Question 3 of the AP U.S. Government and Politics free response section is the SCOTUS Comparison FRQ. It begins with a two-paragraph stimulus that describes the background and holding for a non-required Supreme Court case. Don’t worry: you are not expected to have any outside knowledge of the non-required case. All the information about the case needed to answer the question will be provided. (Note: Lists of College Board’s 9 foundational documents and 15 required SCOTUS cases, and some key information about each, are available in the back of this book.)
The prompts that follow the stimulus will ask you to relate the non-required case to one of the required SCOTUS cases. Specifically:
- Part A will often ask you to identify a constitutional clause or principle that is relevant to both cases.
- Part B will often require you to compare or contrast the two cases, perhaps asking you to explain why the facts of the cases resulted in different holdings.
- Part C will likely require you to apply the case’s ruling to a political action or principle. For instance, you could be asked how citizens could react to a ruling with which they disagree.
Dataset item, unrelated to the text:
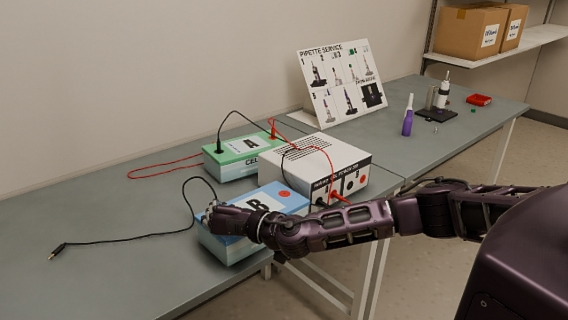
SCOTUS Comparison Strategies
Because it compares the reasoning of two court cases, the SCOTUS Comparison question may be the most abstract and complex prompt you encounter on the free-response section. It is therefore extra important to use the Kaplan Method in order to organize your ideas and logically think through your response. Also, consider these factors that are specific to the SCOTUS Com- parison FRQ:
- The stimulus will explain a new case to you. (Remember, you are not expected to have any outside knowledge of the new case.) Since court case backgrounds and holdings are nuanced, pay very close attention to the details and reasoning of the new case. Consider writing a brief paraphrase of the case holding in your own words.
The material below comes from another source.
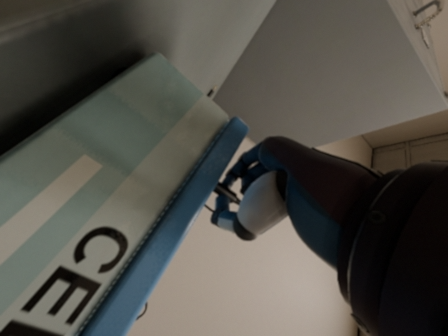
- The questions will always refer to one of the required SCOTUS cases. It may be helpful to spend a few moments reviewing what you know about the required case; jot down the main idea of the required case’s holding before getting too far into the questions.
- If asked why the cases resulted in similar or different holdings, carefully consider the background of both cases: what essential difference or similarity between the two led the Court to the individual holdings?
Sample SCOTUS Comparison Question
Step 1: Analyze the Prompt
Since court cases involve abstract reasoning and many details, learning about new cases is a complex task. To help keep the information from the stimulus straight, underline or jot down the key facts and write a paraphrase of the ruling. The following is an example of brief notes a high-scoring writer might make.
- R found guilty of violating federal law against bigamy
- R claimed law violated 1st Am. right, since bigamy part of LDS Church belief
- conviction upheld, law did not violate 1st Am.., religious beliefs v. actions, actions may be limited or otherwise anything could be claimed to be a justified religious action
After analyzing the questions for the content and action words (in this case, identify, explain, describe), review the required SCOTUS case (introduced in the question stem). Consider writing a few quick notes to refresh your memory about the required case so that you can keep the cases straight and make a solid plan for answering the various parts of the prompt.
Wisconsin v. Yoder:
- Amish children stopped attending school after 8th grade, breaking WI law
- Amish believed more edu. bad
- Court ruled with Amish parents: requiring more edu. violated free exercise clause (by 14th Am.) b/c action based on sincere belief and not harmful to students/society
Step 2: Plan Your Response
The following is an example of how a high-scoring writer might plan an answer to this question, including the writer’s thought process and notes.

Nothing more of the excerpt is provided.